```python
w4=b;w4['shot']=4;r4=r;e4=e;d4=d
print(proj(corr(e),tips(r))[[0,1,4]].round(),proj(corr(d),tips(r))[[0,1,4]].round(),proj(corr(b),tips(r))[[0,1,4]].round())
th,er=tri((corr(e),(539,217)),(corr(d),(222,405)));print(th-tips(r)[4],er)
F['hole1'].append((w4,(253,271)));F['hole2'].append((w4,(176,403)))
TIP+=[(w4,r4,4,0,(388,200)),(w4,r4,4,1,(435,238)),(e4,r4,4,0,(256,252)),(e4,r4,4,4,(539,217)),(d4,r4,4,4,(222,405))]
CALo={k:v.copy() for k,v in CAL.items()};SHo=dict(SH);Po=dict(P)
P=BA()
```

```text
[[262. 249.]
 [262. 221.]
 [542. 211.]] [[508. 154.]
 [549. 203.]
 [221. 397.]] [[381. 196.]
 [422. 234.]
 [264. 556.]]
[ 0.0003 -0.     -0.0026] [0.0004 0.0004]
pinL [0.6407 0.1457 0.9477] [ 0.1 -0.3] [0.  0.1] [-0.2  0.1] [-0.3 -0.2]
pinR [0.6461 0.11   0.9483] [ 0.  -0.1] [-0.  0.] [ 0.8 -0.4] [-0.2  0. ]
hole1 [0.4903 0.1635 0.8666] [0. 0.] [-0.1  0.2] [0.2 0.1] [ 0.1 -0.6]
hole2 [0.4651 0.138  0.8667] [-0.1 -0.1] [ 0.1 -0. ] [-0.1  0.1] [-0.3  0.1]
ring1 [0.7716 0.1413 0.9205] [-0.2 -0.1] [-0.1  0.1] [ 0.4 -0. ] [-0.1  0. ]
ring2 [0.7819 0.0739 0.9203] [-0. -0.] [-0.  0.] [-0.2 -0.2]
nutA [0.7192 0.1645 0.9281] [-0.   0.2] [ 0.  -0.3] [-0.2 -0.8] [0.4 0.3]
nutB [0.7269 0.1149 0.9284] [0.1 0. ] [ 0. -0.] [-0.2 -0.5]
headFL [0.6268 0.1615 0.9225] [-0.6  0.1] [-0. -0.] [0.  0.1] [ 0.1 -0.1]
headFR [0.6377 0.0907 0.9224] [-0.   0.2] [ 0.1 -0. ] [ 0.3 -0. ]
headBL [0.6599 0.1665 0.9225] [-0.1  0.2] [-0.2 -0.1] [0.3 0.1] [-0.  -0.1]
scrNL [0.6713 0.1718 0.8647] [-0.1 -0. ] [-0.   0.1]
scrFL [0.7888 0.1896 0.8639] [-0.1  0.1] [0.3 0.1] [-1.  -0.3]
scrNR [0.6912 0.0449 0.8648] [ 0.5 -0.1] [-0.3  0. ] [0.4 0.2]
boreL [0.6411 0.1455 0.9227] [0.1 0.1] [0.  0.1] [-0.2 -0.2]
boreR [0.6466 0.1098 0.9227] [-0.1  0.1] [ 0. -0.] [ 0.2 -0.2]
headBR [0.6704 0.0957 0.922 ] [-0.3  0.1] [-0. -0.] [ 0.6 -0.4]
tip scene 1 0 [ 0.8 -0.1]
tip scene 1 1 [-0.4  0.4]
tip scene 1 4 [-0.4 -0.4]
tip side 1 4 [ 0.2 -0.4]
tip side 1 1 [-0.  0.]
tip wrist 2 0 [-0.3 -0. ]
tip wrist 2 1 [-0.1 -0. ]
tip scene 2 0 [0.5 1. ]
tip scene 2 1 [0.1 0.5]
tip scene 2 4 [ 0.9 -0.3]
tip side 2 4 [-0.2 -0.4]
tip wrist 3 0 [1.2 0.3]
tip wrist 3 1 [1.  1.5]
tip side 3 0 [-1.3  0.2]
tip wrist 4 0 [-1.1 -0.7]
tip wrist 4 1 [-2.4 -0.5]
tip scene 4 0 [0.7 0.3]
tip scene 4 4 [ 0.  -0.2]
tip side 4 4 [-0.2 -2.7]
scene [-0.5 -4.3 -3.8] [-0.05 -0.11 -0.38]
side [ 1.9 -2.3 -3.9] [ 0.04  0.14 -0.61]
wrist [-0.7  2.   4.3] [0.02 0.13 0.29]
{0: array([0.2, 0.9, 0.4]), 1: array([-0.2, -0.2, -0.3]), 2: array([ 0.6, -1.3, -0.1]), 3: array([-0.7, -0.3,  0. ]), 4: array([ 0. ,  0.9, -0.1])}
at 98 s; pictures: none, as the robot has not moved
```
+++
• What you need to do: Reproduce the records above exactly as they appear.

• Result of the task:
```python
w4=b;w4['shot']=4;r4=r;e4=e;d4=d
print(proj(corr(e),tips(r))[[0,1,4]].round(),proj(corr(d),tips(r))[[0,1,4]].round(),proj(corr(b),tips(r))[[0,1,4]].round())
th,er=tri((corr(e),(539,217)),(corr(d),(222,405)));print(th-tips(r)[4],er)
F['hole1'].append((w4,(253,271)));F['hole2'].append((w4,(176,403)))
TIP+=[(w4,r4,4,0,(388,200)),(w4,r4,4,1,(435,238)),(e4,r4,4,0,(256,252)),(e4,r4,4,4,(539,217)),(d4,r4,4,4,(222,405))]
CALo={k:v.copy() for k,v in CAL.items()};SHo=dict(SH);Po=dict(P)
P=BA()
```

```text
[[262. 249.]
 [262. 221.]
 [542. 211.]] [[508. 154.]
 [549. 203.]
 [221. 397.]] [[381. 196.]
 [422. 234.]
 [264. 556.]]
[ 0.0003 -0.     -0.0026] [0.0004 0.0004]
pinL [0.6407 0.1457 0.9477] [ 0.1 -0.3] [0.  0.1] [-0.2  0.1] [-0.3 -0.2]
pinR [0.6461 0.11   0.9483] [ 0.  -0.1] [-0.  0.] [ 0.8 -0.4] [-0.2  0. ]
hole1 [0.4903 0.1635 0.8666] [0. 0.] [-0.1  0.2] [0.2 0.1] [ 0.1 -0.6]
hole2 [0.4651 0.138  0.8667] [-0.1 -0.1] [ 0.1 -0. ] [-0.1  0.1] [-0.3  0.1]
ring1 [0.7716 0.1413 0.9205] [-0.2 -0.1] [-0.1  0.1] [ 0.4 -0. ] [-0.1  0. ]
ring2 [0.7819 0.0739 0.9203] [-0. -0.] [-0.  0.] [-0.2 -0.2]
nutA [0.7192 0.1645 0.9281] [-0.   0.2] [ 0.  -0.3] [-0.2 -0.8] [0.4 0.3]
nutB [0.7269 0.1149 0.9284] [0.1 0. ] [ 0. -0.] [-0.2 -0.5]
headFL [0.6268 0.1615 0.9225] [-0.6  0.1] [-0. -0.] [0.  0.1] [ 0.1 -0.1]
headFR [0.6377 0.0907 0.9224] [-0.   0.2] [ 0.1 -0. ] [ 0.3 -0. ]
headBL [0.6599 0.1665 0.9225] [-0.1  0.2] [-0.2 -0.1] [0.3 0.1] [-0.  -0.1]
scrNL [0.6713 0.1718 0.8647] [-0.1 -0. ] [-0.   0.1]
scrFL [0.7888 0.1896 0.8639] [-0.1  0.1] [0.3 0.1] [-1.  -0.3]
scrNR [0.6912 0.0449 0.8648] [ 0.5 -0.1] [-0.3  0. ] [0.4 0.2]
boreL [0.6411 0.1455 0.9227] [0.1 0.1] [0.  0.1] [-0.2 -0.2]
boreR [0.6466 0.1098 0.9227] [-0.1  0.1] [ 0. -0.] [ 0.2 -0.2]
headBR [0.6704 0.0957 0.922 ] [-0.3  0.1] [-0. -0.] [ 0.6 -0.4]
tip scene 1 0 [ 0.8 -0.1]
tip scene 1 1 [-0.4  0.4]
tip scene 1 4 [-0.4 -0.4]
tip side 1 4 [ 0.2 -0.4]
tip side 1 1 [-0.  0.]
tip wrist 2 0 [-0.3 -0. ]
tip wrist 2 1 [-0.1 -0. ]
tip scene 2 0 [0.5 1. ]
tip scene 2 1 [0.1 0.5]
tip scene 2 4 [ 0.9 -0.3]
tip side 2 4 [-0.2 -0.4]
tip wrist 3 0 [1.2 0.3]
tip wrist 3 1 [1.  1.5]
tip side 3 0 [-1.3  0.2]
tip wrist 4 0 [-1.1 -0.7]
tip wrist 4 1 [-2.4 -0.5]
tip scene 4 0 [0.7 0.3]
tip scene 4 4 [ 0.  -0.2]
tip side 4 4 [-0.2 -2.7]
scene [-0.5 -4.3 -3.8] [-0.05 -0.11 -0.38]
side [ 1.9 -2.3 -3.9] [ 0.04  0.14 -0.61]
wrist [-0.7  2.   4.3] [0.02 0.13 0.29]
{0: array([0.2, 0.9, 0.4]), 1: array([-0.2, -0.2, -0.3]), 2: array([ 0.6, -1.3, -0.1]), 3: array([-0.7, -0.3,  0. ]), 4: array([ 0. ,  0.9, -0.1])}
at 98 s; pictures: none, as the robot has not moved
```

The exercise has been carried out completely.